Tedavi sürecini anlatan Dr. Yalçınkaya, “Sürekli kan sulandırıcılar yapılıyor. Damar yolu açılıyor. Günde 4 defa antibiyotik ve oksijen tedavisi yapıldı. Zorlu bir süreç geçirdim. En önemlisi bu hastalığa yakalanmamak. Biz bu kadar dikkat etmişken bile yakalanıyorsak ciddi bir anlamda bir bulaştırıcılık söz konusu. Ben hastaneden kaptığımı düşünmüyorum. Bir ortama girmiştim ve orada pozitif olan hastalar pozitifliklerini gizlemişlerdi. Oradan aldığımı düşünüyorum. Bu şekilde ağır bir sürecim oldu. Halen daha konuşurken nefesim kesiliyor. Halen semptomlarım devam ediyor. 1 kat merdivenden fazlasını çıkamıyorum. Dinlenerek çıkıyorum. Hastalarım ‘nefes alamıyorum, her şeyimi veririm’ diyordu. Ben de onu hissettim. O aldığınız hava tüm ciğerlerini yakıyor, onu gerçekten hissettim. 20 gün boyunca derin nefes aldığımı hatırlamıyorum. Bu çok ciddi bir şey. İnsanlar maske takarken nefes alamıyorum diyor. Şu maske ile nefes alamamak mı dersiniz yoksa Covid-19 olup nefes alamamak mı dersiniz. İnanın maskeyi tercih ederim. Ciddi anlamda zor bir hastalık. Grip gibi değil” diye konuştu.
Maskenin çok önemli olduğunu vurgulayan Yalçınkaya, “Yüzde 70’lere varan koruyuculuk sağlıyor. Bunun yanında el hijyeni.
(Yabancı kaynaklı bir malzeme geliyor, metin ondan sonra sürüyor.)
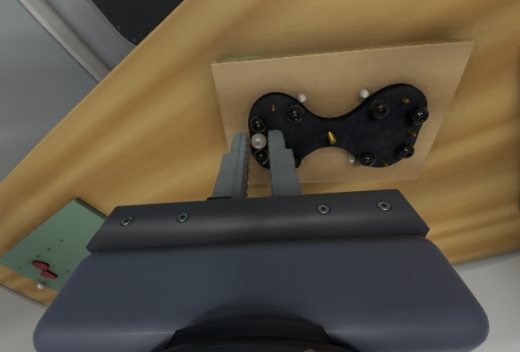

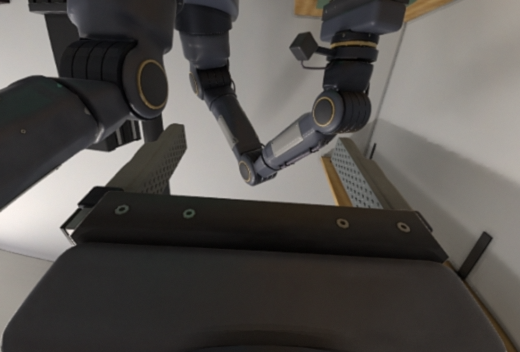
Bunlar zaten aylarca konuşulan ve olması gereken şeyler. Biraz daha sosyal ilişkileri kısıtlama noktasında dikkat etmeliyiz. Bir de Covid-19’un kimde nasıl bir bulgu yapacağı bilimsel olarak kanıtlanmış değil. Çok farklı klinik tablolara yol açabiliyor. Kişisel bağışıklık ön planda. Kişisel bağışıklığımızı güçlendirmek adına doğal beslenmeyi, uyku düzenine ve hijyene dikkat etmeyi öneriyorum. Şu an bile nefes almakta zorluk çekiyorum. İnanın 1 ay öncesine dönmeyi o kadar çok istiyorum ki anlatamam. Merdiven çıkmayı ve spor yapmayı istiyorum. Koşuyla ilgileniyordum ve yarışım vardı, katılamadım. Spor yapmayı özledim. Oğlumla ilgilenmeyi ve ona vakit ayırmayı çok özledim. 1 ay öncesine dönmek için her şeyimi verebilirim” ifadelerini kullandı.